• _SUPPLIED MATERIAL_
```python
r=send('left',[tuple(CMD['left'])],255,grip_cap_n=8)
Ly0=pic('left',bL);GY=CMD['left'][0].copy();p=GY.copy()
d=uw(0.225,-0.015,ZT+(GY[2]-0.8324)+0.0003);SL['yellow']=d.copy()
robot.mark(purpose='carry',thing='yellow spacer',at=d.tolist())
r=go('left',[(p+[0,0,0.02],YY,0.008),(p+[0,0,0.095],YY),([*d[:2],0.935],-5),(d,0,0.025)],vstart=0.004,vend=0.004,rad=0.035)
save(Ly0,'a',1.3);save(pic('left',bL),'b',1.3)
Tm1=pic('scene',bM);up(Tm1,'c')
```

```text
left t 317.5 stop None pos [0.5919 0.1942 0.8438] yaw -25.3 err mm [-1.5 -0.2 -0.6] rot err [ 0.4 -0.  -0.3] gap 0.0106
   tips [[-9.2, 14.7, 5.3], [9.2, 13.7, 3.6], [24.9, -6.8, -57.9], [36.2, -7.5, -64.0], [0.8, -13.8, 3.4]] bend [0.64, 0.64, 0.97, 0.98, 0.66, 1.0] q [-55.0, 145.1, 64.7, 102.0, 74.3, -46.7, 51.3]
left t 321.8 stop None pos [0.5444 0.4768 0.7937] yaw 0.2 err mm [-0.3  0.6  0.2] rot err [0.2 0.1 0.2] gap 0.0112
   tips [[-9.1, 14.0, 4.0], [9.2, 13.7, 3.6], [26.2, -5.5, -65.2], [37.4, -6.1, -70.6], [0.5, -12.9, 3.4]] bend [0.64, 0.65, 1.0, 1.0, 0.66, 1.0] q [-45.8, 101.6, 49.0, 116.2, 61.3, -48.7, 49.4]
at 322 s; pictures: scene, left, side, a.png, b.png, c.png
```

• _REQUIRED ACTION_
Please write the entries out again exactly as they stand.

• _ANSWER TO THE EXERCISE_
```python
r=send('left',[tuple(CMD['left'])],255,grip_cap_n=8)
Ly0=pic('left',bL);GY=CMD['left'][0].copy();p=GY.copy()
d=uw(0.225,-0.015,ZT+(GY[2]-0.8324)+0.0003);SL['yellow']=d.copy()
robot.mark(purpose='carry',thing='yellow spacer',at=d.tolist())
r=go('left',[(p+[0,0,0.02],YY,0.008),(p+[0,0,0.095],YY),([*d[:2],0.935],-5),(d,0,0.025)],vstart=0.004,vend=0.004,rad=0.035)
save(Ly0,'a',1.3);save(pic('left',bL),'b',1.3)
Tm1=pic('scene',bM);up(Tm1,'c')
```

```text
left t 317.5 stop None pos [0.5919 0.1942 0.8438] yaw -25.3 err mm [-1.5 -0.2 -0.6] rot err [ 0.4 -0.  -0.3] gap 0.0106
   tips [[-9.2, 14.7, 5.3], [9.2, 13.7, 3.6], [24.9, -6.8, -57.9], [36.2, -7.5, -64.0], [0.8, -13.8, 3.4]] bend [0.64, 0.64, 0.97, 0.98, 0.66, 1.0] q [-55.0, 145.1, 64.7, 102.0, 74.3, -46.7, 51.3]
left t 321.8 stop None pos [0.5444 0.4768 0.7937] yaw 0.2 err mm [-0.3  0.6  0.2] rot err [0.2 0.1 0.2] gap 0.0112
   tips [[-9.1, 14.0, 4.0], [9.2, 13.7, 3.6], [26.2, -5.5, -65.2], [37.4, -6.1, -70.6], [0.5, -12.9, 3.4]] bend [0.64, 0.65, 1.0, 1.0, 0.66, 1.0] q [-45.8, 101.6, 49.0, 116.2, 61.3, -48.7, 49.4]
at 322 s; pictures: scene, left, side, a.png, b.png, c.png
```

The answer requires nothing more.